Keberagaman adalah kekuatan

Post date: Jul 27, 2018 1:20:44 PM

Tim nasional Prancis menjuarai Piala Dunia 2018 setelah menumbangkan Kroasia dengan skor 4-2. Bagi gelandang Prancis, Blaise Matuidi, kekuatan Tim Ayam Jantan terletak pada keberagaman para pemain. Timnas Prancis memang menjadi tim dengan jumlah pemain impor yang paling banyak di Piala Dunia 2018. Berdasarkan data OECD, tim arahan Deschamps itu menggunakan 78 persen pemain yang memiliki keturunan dari negara lain. Kebanyakan pemain Prancis memiliki keturunan dari negara-negara Benua Afrika. Matuidi yang memiliki darah Angola berpasangan dengan Paul Pogba yang keturunan Guinea. Sementara di lini belakang, Samuel Umtiti yang berasal dari Kamerun menjaga pertahanan Les Bleus. Keharmonisan para pemain ditengah keragaman latar belakang budaya membuat Prancis memiliki kekuatan luar biasa di dalam dan di luar lapangan hijau. Yohanes 6: 1-14 menunjukkan ribuan orang yang mengikuti Yesus amat beragam (baik beragam sukunya, daerahnya, latar belakang pekerjaannya, jenis kelaminnya, usianya, kondisi dirinya, kesehatannya, karakternya, dll); tapi Tuhan memperlakukan mereka dengan sama baiknya. Yesus juga menginginkan para murid-Nya itu untuk memiliki sikap yang sama terhadap orang banyak yang begitu beragam itu. Yesus meminta murid-Nya untuk ikut memperhatikan kebutuhan orang banyak yang mengikuti Dia. Yesus pun melakukan mujizat-Nya, ketika keberagaman orang banyak dan para murid itu disambut dan diterima Yesus secara positif, Ia jadi punya banyak peluang untuk melakukan banyak hal di tengah mereka untuk membantu mereka semua melihat kuasa dan karya Allah. Sikap positip menerima keberagaman di sekitar kita akan menjadi pintu untuk kita mengalami dan menghadirkan kuasa Allah yang menguatkan itu.

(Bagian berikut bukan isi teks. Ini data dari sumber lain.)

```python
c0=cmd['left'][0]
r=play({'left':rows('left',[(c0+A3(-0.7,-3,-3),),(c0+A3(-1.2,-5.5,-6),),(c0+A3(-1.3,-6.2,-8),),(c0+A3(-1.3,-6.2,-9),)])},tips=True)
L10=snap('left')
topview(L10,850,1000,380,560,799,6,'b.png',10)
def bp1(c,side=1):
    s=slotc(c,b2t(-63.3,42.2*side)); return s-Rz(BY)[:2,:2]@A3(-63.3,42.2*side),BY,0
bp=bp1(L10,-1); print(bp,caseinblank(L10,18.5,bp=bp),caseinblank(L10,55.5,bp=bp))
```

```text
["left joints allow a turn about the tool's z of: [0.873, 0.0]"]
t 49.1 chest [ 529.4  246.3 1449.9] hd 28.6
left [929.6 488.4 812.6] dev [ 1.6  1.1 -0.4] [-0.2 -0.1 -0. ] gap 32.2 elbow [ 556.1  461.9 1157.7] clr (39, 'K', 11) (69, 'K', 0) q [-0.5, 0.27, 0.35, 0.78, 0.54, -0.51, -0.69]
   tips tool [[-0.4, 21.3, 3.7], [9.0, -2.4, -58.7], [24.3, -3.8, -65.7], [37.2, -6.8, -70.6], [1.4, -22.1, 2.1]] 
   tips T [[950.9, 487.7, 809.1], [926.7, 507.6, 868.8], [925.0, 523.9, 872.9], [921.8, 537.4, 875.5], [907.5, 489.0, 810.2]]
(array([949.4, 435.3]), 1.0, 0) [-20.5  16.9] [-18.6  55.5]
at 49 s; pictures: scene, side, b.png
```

  1. Ragam perbedaan apa yang saudara temui di gereja, keluarga dan masyarakat?
  2. Mengapa manusia lebih menyukai keseragaman dibandingkan keragaman?
  3. Bagaimana cara kita memandang keragaman dari cara pandang Kristus?

“Hanya di dalam Kristus; perbedaan menjadi daya juang bersama

dalam persekutuan untuk menghasilkan karya.”